Diffidate, diffidiamo di chi ci racconta che è cambiato tutto e che presenta la rivoluzione come un assioma incontrovertibile. E’ diventato un po’ un mestiere, o comunque un tratto somatico che spesso sostituisce la mancanza di idee. Basta scrivere un post su un qualunque argomento vaneggiando su come tutto è diverso, che si porta a casa il risultato. Basta presentare una qualunque invenzione, per quanto nefanda, come tale, invenzione, modernità, progresso, per giustificarla.
Altri ancora agitano spettri vari, tra cui addirittura (allacciate la cintura e chiudete il tavolino di fronte a voi) quello dell’estinzione del genere umano per colpa dell’AI. Ma tu pensa!

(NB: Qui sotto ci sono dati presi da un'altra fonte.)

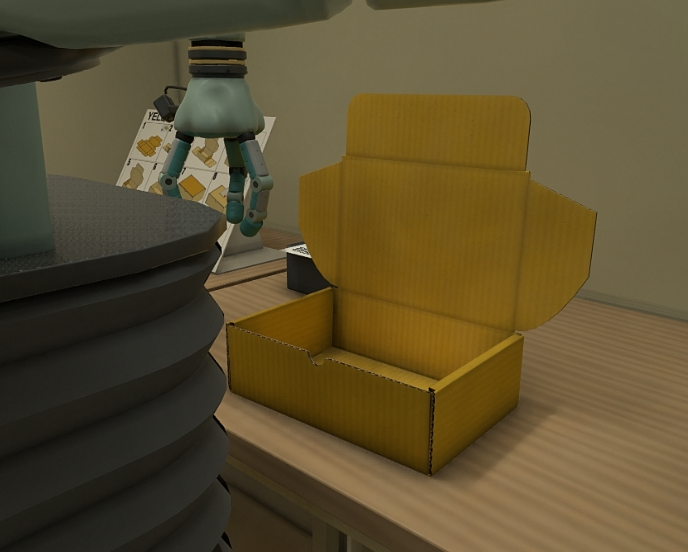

Saranno mica specchietti per le allodole, per distrarci da altri pericoli, meno apocalittici ma ben più probabili e commerciabili?

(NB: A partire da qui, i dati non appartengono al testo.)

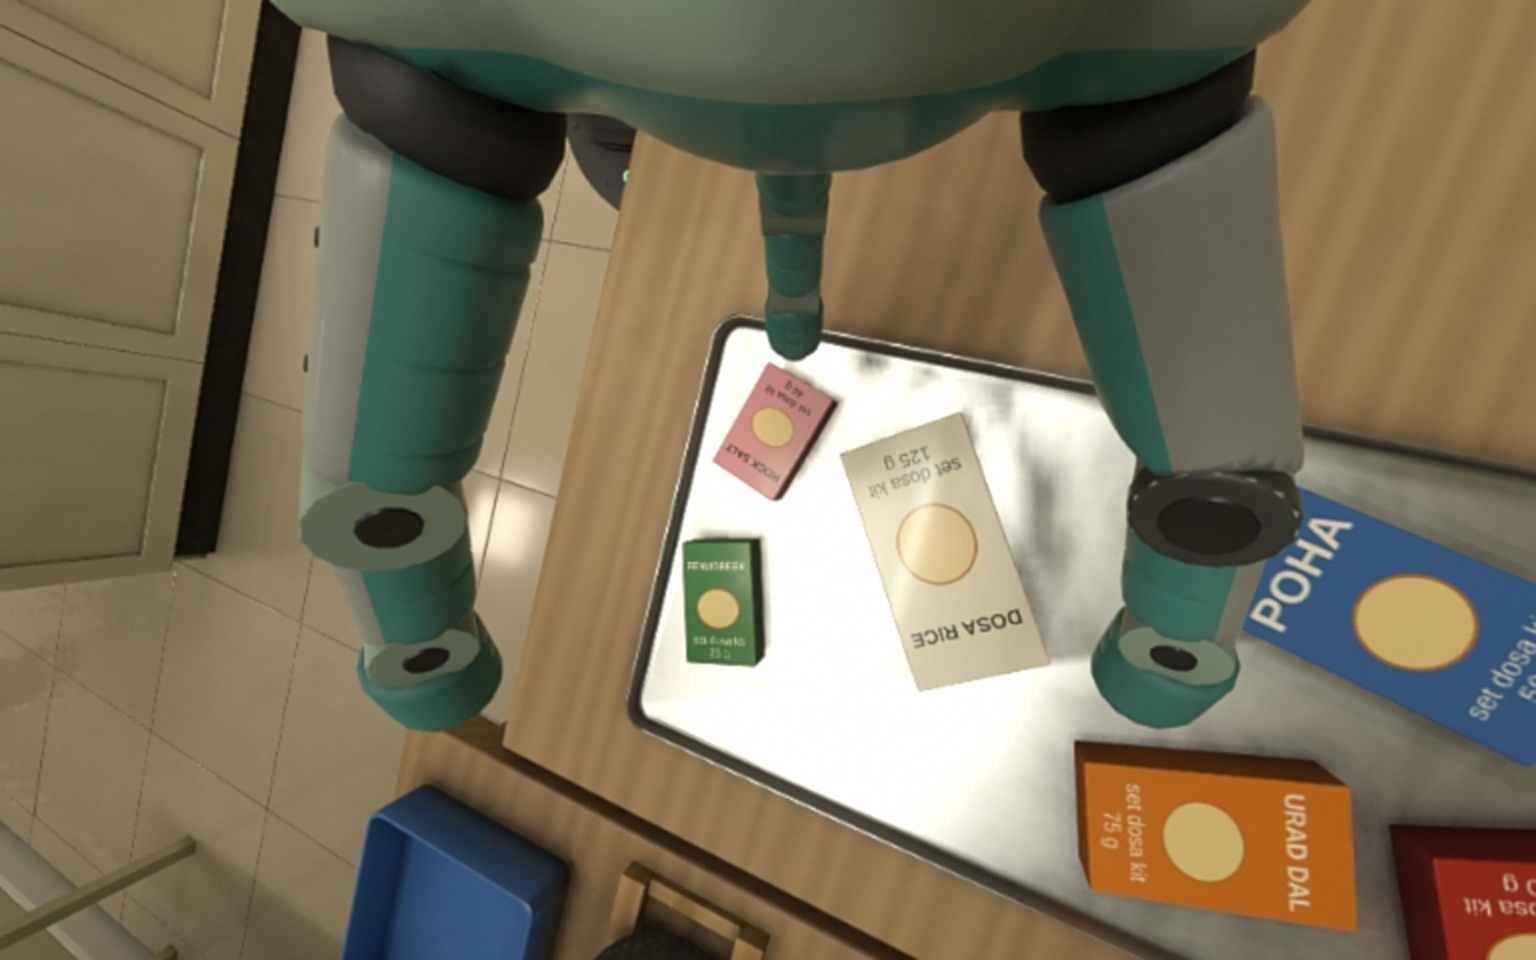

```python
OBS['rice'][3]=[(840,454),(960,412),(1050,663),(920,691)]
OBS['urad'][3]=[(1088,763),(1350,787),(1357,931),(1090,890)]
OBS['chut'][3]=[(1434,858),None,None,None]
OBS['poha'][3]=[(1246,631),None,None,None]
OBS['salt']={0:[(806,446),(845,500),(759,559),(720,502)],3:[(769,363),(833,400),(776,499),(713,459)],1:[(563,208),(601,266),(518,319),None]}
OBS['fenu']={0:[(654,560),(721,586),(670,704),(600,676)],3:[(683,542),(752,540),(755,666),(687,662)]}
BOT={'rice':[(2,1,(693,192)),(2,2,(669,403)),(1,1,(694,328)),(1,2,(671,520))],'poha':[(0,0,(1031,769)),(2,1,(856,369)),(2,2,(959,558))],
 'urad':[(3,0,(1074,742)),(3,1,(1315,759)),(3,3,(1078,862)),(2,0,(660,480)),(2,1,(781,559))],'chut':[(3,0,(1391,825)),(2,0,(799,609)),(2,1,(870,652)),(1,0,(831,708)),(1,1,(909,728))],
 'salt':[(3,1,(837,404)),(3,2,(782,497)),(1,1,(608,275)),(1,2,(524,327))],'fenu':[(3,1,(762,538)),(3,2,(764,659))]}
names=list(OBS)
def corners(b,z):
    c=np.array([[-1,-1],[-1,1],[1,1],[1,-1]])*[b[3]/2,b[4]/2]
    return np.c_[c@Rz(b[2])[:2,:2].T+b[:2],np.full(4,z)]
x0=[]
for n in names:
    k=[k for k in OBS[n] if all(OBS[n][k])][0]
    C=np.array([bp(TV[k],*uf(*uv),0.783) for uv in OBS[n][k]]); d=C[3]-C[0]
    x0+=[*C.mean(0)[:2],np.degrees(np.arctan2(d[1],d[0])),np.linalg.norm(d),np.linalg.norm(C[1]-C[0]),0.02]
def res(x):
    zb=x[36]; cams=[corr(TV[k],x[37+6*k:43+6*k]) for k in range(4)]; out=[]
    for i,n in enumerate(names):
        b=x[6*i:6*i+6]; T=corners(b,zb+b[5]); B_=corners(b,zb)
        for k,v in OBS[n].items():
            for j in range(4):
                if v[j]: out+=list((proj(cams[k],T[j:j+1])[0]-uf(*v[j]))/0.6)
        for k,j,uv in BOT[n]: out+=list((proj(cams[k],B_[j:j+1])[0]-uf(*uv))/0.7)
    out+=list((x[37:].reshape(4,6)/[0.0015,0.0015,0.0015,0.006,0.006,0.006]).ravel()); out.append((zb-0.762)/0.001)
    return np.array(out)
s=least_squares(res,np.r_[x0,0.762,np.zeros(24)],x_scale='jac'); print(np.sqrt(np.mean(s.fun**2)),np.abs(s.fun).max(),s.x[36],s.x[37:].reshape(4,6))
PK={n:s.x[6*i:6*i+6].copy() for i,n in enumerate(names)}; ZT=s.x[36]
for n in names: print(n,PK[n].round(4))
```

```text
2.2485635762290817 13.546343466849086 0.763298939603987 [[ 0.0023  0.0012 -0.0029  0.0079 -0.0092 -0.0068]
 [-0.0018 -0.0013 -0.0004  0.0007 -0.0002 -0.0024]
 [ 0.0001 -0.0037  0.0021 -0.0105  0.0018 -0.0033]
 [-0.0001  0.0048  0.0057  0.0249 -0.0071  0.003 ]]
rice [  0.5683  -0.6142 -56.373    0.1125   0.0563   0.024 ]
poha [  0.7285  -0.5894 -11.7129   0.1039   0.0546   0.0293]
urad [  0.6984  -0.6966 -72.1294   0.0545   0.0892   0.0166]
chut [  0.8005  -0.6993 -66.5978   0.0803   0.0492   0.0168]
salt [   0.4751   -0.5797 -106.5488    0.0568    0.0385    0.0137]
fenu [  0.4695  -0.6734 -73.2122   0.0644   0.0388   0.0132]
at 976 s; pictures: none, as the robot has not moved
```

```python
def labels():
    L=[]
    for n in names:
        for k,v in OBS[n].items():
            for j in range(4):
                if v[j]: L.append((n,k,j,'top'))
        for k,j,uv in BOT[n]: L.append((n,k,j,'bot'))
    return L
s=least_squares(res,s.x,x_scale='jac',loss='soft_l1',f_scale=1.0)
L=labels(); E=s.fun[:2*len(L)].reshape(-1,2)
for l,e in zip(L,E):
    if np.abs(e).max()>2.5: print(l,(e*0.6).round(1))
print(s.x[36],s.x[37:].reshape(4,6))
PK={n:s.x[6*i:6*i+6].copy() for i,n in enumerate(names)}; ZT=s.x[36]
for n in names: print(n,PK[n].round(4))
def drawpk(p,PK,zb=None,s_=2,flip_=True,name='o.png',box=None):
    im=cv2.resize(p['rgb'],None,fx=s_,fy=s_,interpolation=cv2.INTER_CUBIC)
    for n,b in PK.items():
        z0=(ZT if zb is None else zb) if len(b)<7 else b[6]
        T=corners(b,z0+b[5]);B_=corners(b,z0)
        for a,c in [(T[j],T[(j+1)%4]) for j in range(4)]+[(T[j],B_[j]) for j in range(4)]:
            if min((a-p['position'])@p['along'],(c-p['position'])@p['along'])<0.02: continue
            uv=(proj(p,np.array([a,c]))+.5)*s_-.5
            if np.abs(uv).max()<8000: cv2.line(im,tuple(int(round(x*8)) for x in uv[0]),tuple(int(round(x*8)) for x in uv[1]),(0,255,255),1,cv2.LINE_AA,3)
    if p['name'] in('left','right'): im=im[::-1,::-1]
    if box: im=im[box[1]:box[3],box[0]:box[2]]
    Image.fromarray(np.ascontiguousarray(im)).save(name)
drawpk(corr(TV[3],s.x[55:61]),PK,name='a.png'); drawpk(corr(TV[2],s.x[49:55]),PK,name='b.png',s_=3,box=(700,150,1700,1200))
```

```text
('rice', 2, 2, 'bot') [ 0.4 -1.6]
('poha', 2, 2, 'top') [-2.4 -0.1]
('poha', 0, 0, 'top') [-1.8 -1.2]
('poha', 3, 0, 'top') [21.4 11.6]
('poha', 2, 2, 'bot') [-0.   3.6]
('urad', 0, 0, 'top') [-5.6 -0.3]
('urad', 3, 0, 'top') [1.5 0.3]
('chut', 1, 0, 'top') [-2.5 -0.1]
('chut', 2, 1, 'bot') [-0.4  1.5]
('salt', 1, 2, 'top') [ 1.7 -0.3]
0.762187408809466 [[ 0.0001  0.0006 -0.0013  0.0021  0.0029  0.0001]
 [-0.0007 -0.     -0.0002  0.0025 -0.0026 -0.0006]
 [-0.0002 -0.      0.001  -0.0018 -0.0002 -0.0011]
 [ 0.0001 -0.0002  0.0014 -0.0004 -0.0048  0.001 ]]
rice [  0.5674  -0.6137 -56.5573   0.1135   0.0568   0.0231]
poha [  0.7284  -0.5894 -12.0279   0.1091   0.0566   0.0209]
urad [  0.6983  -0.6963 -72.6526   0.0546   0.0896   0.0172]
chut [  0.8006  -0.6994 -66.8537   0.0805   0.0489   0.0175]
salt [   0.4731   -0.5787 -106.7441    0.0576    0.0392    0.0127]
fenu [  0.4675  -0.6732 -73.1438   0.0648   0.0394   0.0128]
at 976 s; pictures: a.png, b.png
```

Penso che se iniziassimo a comprendere quello che sta succedendo all’interno di un quadro che ammette delle vibrazioni cosmiche di fondo costanti, a partire dalla natura dell’essere umano e al modo in cui guarda alle cose, alla natura e alla vita, faremmo un buon servizio a noi stessi e gestiremmo meglio anche questa ennesima rivoluzione che segna il cammino dell’umanità.
Ennesima, appunto. Dopo tutto, volete mettere l’emozione della prima volta in cui abbiamo provato Chat-GPT, con quella del nostro zio lontano che strofinando due stecchi secchi o percuotendo due pietre, vide scaturire una scintilla ad illuminare il buio della notte? E’ successo tanti tanti anni fa, nello sconfinato scenario della savana, dove ora c’è il deserto del Teneré, che in arabo significa “il nulla”.
E ora un po’ di musica
Se ti dicessi che non possiamo arrivare più in alto sarei un falso e un bugiardo. E’ finito il tempo di esitare, non c’è più tempo per crogiolarsi, se non ci muoviamo possiamo solo perdere e trasformarci in una pira funeraria.
Incendia la mia notte, accendi il mio fuoco.
Giusto per curiosità: il fiammifero viene inventato nel 1826, solo duecento anni fa.